Cour d'appel, rétention administrative, 21 juin 2026 — n° 26/00653
Exposé du litige
REPUBLIQUE FRANCAISE
AU NOM DU PEUPLE FRANCAIS
COUR D'APPEL DE METZ
ORDONNANCE DU 21 JUIN 2026
Nous, Laurence FOURNEL, conseillère, agissant sur délégation de Monsieur le premier président de la cour d'appel de Metz, assisée de Sonia DE SOUSA, greffière ;
Dans l'affaire N° RG 26/00653 - N° Portalis DBVS-V-B7K-GSQT ETRANGER :
M. [U] [S]
né le 05 Juin 2005 à [Localité 1] EN ALGERIE
de nationalité Algérienne
Actuellement en rétention administrative.

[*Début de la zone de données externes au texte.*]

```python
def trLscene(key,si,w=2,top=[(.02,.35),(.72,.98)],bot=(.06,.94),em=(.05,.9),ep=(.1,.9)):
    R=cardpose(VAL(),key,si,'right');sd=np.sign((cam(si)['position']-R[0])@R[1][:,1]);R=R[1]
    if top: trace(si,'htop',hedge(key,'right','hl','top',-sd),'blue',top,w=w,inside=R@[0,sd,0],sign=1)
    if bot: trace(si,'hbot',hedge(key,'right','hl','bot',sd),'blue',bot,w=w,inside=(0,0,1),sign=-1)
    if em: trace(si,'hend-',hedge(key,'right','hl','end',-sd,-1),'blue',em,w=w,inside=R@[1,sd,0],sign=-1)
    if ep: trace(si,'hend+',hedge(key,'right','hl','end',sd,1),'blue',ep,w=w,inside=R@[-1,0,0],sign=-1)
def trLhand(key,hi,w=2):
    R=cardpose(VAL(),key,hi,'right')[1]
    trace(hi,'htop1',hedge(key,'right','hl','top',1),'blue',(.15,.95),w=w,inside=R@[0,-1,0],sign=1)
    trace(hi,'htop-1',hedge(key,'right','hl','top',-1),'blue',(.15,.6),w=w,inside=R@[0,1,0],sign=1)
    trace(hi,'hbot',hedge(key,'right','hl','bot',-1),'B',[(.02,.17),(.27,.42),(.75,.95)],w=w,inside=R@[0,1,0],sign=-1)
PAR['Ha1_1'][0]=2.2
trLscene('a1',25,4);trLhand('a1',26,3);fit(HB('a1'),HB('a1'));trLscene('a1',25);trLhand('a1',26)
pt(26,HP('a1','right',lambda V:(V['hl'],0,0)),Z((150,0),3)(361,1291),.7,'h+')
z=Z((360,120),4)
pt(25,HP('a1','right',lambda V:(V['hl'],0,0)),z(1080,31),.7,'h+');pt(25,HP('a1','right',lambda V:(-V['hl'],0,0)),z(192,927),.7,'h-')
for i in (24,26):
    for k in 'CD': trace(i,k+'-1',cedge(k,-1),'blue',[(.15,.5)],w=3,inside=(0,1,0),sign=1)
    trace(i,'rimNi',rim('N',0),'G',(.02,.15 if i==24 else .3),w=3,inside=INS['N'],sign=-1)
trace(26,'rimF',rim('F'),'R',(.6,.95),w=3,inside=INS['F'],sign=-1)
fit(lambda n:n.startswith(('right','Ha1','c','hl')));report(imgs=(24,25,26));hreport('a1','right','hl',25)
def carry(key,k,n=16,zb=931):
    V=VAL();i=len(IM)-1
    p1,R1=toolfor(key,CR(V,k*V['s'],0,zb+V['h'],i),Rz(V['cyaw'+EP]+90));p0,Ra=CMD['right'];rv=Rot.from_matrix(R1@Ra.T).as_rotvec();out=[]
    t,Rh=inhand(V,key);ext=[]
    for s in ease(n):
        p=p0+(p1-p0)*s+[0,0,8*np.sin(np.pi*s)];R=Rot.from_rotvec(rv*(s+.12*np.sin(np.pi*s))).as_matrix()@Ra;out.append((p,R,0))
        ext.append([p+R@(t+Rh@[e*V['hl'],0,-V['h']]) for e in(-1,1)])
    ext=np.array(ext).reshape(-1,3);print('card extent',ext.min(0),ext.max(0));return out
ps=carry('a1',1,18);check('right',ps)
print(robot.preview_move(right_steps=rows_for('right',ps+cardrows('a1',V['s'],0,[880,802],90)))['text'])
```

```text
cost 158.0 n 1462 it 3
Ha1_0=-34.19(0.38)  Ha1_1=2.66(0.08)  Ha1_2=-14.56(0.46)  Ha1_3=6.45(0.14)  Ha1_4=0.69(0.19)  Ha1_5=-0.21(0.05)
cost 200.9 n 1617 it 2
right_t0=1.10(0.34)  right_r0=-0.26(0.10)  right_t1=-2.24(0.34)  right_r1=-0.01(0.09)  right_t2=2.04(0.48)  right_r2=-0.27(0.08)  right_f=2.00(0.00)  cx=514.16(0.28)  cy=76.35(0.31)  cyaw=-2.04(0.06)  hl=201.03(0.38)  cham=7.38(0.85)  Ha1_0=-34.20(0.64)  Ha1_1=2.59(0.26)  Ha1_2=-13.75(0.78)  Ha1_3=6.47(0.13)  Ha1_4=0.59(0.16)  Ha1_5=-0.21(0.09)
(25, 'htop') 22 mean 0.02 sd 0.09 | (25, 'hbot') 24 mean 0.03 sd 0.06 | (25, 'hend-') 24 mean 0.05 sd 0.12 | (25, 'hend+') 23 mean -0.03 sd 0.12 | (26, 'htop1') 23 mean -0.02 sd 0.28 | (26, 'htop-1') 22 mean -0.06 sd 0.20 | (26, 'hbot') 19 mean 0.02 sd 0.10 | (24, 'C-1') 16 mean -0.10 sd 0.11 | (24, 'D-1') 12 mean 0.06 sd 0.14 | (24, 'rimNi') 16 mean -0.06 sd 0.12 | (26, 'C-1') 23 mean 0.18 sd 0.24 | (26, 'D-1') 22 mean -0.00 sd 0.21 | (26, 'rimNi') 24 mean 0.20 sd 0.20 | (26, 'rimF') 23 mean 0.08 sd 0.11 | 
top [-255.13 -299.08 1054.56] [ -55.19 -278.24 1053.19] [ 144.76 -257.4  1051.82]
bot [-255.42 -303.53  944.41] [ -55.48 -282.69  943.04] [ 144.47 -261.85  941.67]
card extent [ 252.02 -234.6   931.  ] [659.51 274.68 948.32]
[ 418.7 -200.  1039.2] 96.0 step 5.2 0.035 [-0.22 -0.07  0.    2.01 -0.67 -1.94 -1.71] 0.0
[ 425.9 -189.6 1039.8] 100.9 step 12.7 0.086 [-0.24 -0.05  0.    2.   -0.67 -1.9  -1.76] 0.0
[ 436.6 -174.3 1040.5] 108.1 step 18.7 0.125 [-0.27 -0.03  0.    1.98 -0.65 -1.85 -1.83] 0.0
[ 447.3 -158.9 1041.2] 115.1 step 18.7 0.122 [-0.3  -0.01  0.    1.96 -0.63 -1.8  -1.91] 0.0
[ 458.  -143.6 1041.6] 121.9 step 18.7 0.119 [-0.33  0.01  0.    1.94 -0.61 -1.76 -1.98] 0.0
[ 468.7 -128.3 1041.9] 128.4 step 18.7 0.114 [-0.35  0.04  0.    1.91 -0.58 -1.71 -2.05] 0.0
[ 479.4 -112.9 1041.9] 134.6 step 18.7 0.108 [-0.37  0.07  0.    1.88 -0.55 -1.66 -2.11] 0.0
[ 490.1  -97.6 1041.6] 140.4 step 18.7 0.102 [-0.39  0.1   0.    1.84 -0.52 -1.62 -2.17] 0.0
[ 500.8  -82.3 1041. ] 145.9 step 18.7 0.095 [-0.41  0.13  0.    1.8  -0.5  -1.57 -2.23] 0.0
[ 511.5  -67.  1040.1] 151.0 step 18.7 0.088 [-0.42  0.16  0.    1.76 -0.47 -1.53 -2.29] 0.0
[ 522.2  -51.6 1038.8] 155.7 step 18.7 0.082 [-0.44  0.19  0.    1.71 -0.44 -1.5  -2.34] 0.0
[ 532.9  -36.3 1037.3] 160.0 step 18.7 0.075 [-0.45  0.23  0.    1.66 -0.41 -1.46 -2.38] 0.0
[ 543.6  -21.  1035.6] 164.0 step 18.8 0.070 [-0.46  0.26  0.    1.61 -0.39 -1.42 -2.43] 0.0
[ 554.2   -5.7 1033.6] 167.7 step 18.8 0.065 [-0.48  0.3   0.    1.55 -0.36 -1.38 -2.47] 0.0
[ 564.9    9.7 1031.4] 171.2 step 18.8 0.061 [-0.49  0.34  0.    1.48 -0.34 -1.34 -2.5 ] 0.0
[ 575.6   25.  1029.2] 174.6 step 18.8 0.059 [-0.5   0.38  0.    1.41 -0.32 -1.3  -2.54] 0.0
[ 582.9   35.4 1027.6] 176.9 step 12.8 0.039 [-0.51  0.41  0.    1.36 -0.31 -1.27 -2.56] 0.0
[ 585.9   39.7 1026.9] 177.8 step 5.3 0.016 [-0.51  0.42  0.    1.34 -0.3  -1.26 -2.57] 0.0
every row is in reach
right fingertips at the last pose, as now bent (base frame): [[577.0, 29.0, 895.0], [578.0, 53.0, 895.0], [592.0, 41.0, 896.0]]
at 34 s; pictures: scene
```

Vu la décision de M. [Q] [D] prononçant le placement en rétention de l'intéressé ;
Vu la décision rendue par le juge du tribunal judiciaire de Metz prononçant le maintien en rétention de l'intéressé;
Vu la requête de M. [I] [L] [D] saisissant le juge du tribunal judiciaire de Metz tendant à la prolongation du maintien de l'intéressé dans des locaux ne relevant pas de l'administration pénitentiaire;
Vu l'ordonnance rendue le à 11h44 par le juge du tribunal judiciaire de Metz ordonnant la prolongation de la rétention dans les locaux ne relevant pas de l'administration pénitentiaire jusqu'au 12 juillet 2026 inclus;
Vu l'acte d'appel de l'association assfam ' groupe sos pour le compte de M. [U] [S] interjeté par courriel du 19 juin 2026 à 15h52 contre l'ordonnance ayant statué sur la prolongation de la mesure de rétention administrative ;
M. [U] [S], M. [I] [L] [D] et le parquet général ont été informés chacun le 19 juin 2026 à 16h16, de la possibilité de faire valoir leurs observations sur le caractère manifestement irrecevable de l'appel, en application des dispositions de l'article R 743-14 du code de l'entrée et du séjour des étrangers et du droit d'asile qui prévoit que lorsque le premier président de la cour d'appel ou son délégué envisage de rejeter une déclaration d'appel comme manifestement irrecevable, il recueille par tout moyen les observations des parties sur cette irrecevabilité.
Par courriel reçu le 19 juin 2026 à 17h57, M. [U] [S] via son conseil, Maître Julien GRANDCLAUDE, a fait les observations suivantes : 'Il est soulevé au soutien de son appel l'irrecevabilité de la requête et plus précisément l'obligation pour la requête d'être motivée, datée, signée et accompagnée des pièces justificatives utiles. Il est nécessaire de s'assurer que la requête est recevable.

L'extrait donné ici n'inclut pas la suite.